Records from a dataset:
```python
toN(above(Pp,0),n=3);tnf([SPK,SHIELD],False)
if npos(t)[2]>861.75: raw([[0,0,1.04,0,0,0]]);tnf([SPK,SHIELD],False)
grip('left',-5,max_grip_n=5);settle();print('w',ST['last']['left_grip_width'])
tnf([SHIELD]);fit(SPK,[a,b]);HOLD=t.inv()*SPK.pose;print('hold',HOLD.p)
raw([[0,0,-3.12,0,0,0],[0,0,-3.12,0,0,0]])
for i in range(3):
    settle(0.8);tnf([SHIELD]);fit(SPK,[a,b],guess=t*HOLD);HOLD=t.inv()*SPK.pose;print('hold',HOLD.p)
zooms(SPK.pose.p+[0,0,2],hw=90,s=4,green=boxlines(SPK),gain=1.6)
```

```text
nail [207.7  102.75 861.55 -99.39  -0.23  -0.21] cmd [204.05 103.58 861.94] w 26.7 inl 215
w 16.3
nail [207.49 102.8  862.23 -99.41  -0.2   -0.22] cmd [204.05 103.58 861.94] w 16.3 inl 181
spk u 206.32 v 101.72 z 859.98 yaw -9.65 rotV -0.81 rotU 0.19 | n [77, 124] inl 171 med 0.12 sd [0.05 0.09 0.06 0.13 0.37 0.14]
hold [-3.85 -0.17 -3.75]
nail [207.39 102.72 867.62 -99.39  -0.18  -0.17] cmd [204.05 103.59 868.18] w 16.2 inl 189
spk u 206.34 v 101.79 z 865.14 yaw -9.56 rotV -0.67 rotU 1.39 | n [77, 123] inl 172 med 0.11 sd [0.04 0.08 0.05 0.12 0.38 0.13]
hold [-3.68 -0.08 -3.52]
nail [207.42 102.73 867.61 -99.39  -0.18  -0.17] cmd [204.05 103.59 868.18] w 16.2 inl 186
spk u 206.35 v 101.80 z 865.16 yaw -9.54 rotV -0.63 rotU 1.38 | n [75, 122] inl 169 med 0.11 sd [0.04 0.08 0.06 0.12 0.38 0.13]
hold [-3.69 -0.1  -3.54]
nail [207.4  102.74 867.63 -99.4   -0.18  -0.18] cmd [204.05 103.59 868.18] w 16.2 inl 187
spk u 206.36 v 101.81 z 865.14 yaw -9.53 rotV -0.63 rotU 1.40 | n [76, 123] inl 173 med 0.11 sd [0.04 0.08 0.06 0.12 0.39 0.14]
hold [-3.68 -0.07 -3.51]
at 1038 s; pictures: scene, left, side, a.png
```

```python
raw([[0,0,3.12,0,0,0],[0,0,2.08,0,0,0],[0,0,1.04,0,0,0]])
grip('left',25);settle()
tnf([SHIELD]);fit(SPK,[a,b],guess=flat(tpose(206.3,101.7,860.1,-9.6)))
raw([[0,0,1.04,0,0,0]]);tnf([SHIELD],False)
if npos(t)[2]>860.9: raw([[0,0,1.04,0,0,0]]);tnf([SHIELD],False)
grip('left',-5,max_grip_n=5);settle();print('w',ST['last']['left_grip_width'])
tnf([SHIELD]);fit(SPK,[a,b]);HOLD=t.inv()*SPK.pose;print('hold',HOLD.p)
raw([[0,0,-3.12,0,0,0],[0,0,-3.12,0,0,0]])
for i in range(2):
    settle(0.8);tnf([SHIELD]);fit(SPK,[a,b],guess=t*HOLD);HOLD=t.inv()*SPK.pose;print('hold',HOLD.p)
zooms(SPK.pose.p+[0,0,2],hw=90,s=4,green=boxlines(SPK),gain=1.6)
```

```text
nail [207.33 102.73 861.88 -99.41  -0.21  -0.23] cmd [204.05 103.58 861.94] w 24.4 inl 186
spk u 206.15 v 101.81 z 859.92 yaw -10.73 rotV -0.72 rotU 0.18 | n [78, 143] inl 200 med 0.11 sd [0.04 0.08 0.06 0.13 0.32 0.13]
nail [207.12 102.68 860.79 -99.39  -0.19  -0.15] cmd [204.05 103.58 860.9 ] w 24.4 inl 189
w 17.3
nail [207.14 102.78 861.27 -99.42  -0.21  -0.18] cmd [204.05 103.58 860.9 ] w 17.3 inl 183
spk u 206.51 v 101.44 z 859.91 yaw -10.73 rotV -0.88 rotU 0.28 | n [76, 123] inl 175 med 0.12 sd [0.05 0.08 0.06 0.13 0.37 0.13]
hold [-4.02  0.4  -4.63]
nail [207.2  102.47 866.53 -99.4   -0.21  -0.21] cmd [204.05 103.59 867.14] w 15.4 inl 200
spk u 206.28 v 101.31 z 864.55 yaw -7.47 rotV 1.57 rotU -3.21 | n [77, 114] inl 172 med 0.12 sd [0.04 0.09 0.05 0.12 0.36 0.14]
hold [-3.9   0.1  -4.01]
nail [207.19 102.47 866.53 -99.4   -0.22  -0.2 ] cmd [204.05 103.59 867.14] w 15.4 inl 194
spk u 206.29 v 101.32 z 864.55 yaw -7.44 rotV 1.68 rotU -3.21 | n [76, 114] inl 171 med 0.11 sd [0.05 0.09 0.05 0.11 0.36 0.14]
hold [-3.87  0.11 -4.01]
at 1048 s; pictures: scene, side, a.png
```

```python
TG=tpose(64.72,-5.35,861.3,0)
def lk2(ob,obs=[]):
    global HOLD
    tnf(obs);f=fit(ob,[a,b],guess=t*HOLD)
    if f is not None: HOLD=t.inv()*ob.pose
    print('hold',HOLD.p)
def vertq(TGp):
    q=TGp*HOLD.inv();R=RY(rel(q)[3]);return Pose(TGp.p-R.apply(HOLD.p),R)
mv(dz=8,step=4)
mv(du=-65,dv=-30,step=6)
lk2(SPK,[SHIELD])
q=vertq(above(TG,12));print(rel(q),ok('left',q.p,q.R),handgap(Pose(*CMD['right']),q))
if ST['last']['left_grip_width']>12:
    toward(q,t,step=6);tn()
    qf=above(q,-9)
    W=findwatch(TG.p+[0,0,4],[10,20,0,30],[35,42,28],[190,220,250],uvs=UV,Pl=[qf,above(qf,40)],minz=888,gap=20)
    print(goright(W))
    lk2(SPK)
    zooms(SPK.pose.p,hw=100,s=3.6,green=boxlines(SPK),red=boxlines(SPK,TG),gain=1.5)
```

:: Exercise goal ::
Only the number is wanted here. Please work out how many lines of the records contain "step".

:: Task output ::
3